What do you want everybody here to do? Agree with every point you make, no questions asked? Are you really that omniscient?
You’re very full of yourself.
run,
Something that is 22% of cost, and increasing, is irrelavent to a discussion of costs?
What do you want everybody here to do? Agree with every point you make, no questions asked? Are you really that omniscient?
You’re very full of yourself.
run,
Something that is 22% of costs, and increasing, is irrelavent to a discussion of cost?
What do you want everybody here to do? Agree with every point you make, no questions asked? Are you really that omniscient?
You’re very full of yourself.
BTW, it is Dan’s blog.
Sammy:
Oh really?
“If pay for professionals is half the cost ,” well it isn’t 50% of the cost and neither is it 25% of the cost. It is 22% of the cost of rising healthcare costs where big pharma, medical device manufacturers, and procedures lead the way and are an ever increasing cost of healthcare and are leading the way. They are in the business of slling service Sammy, not healthcare, nor primary healthcare, not preventative healthcare . . . the medical healthcare industry is here to make a profit (period). They have little concern over your health.

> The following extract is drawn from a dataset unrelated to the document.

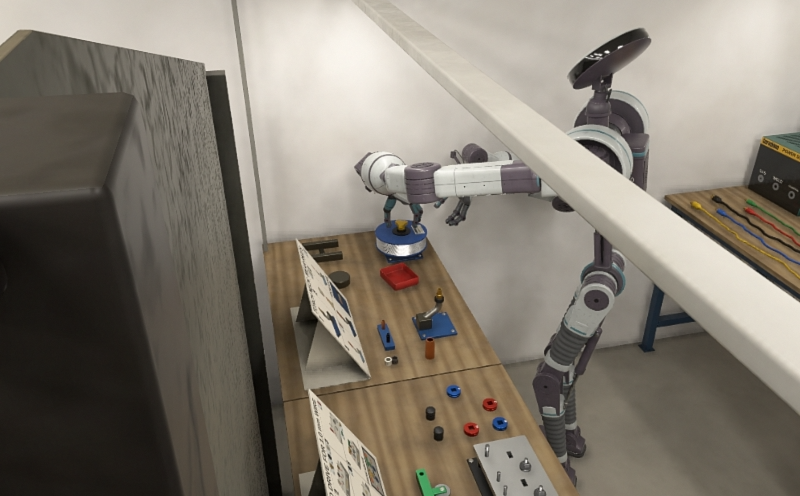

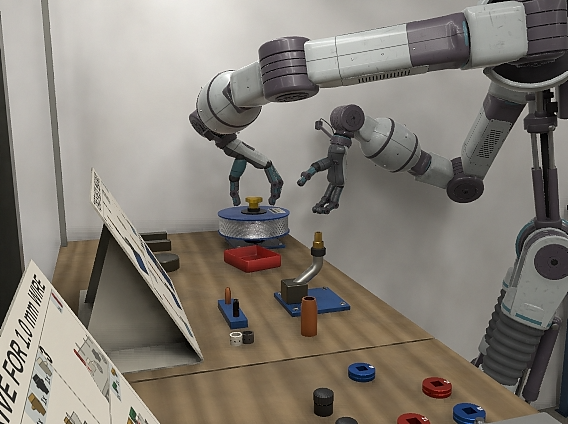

Learn the issues Sammy and understand what they consist of if you wish to present an argument to me.
Run,
“If pay for professionals is half the cost ,”

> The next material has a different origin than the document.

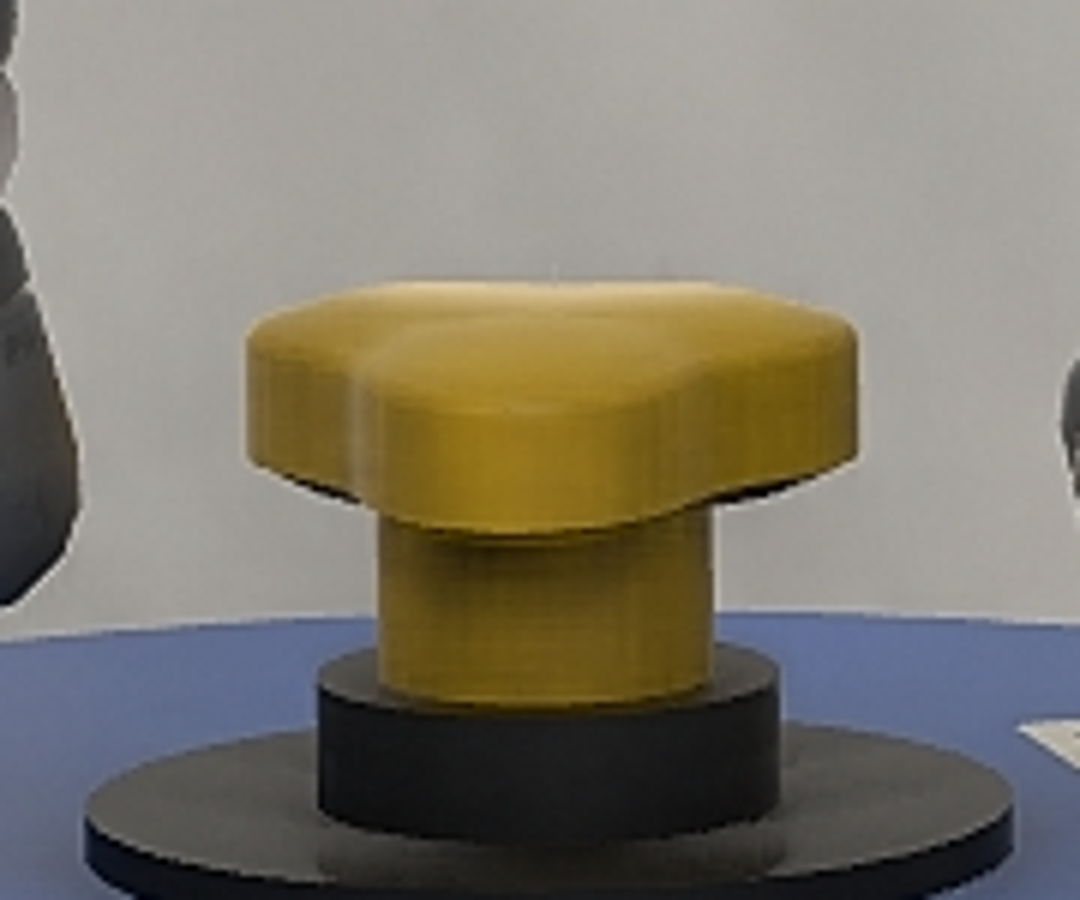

Chad was talking about all professional salaries. He also referenced nurses. Your link just references physician salaries.

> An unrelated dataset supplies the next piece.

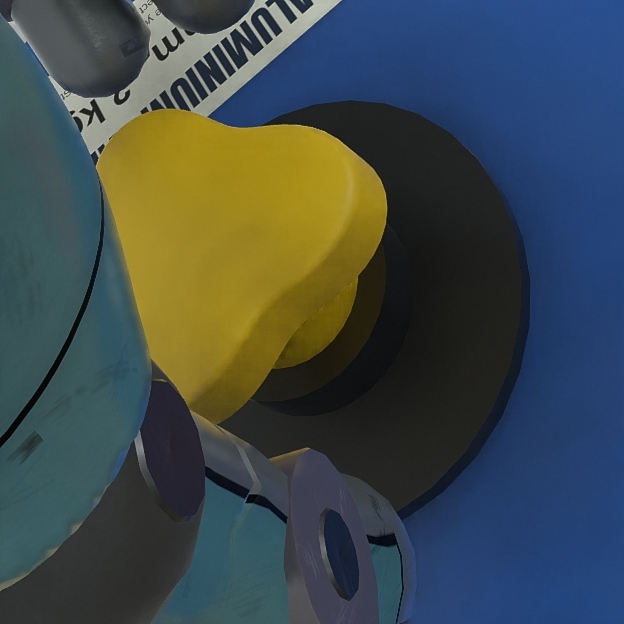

You need to read more carefully before you attack. Don’t assume everybody that has an alternative view from yours is an idiot. That is another sign of an excessive ego.
Hmmmm….no, the original Angry Bear handed over the keys to me about 3.5 years ago. Angry Bear blog is run with little editorial input on my part in particular for main posters, but I do choose who is a Bear in consultation with the team. So I think it is safe to say it is mine in that sense…moderation is a more noxious part of the job sometimes, like now. But this is the way things are run and yet I have final say as well. Mostly I support topics and references for us all, and network with other bloggers and institutions.
It used to be that I could change parts of statements and note such, or cross them out, but amending comments has been dropped by js kit so I can only approve or delete. I find this interchange beyond an accceptable range…not the entirety, but poison comes in small doses.
I have no problem with strong statements, but information and corrections come with explanation. Ease up folks. I will e-mail participants.
Rdan,
Just as a add to this discussion. People are saying doctors cost too much. I have two questions;
1) Considering the cost of a medical education and the years of time, how do you plan to pay these people back for that? This isn’t a PhD in 16th Century English Literature. We actually need doctors and right now it costs a fortune for someone to become one.
2) Exactly how do you propose to force a doctor to take lower pay? In high cost of living areas you won’t find the best doctors taking Medicare/Medicaid/Tricare patients. In the DFW area none of the docs on the latest ’10 best doctors’ lists take any of the above. None. So how do you plan to force people to work on your medical plantation?
Yea a bit over the top, but when I see the left start talking about limiting lawyers pay, then I’ll take them seriously about doctors.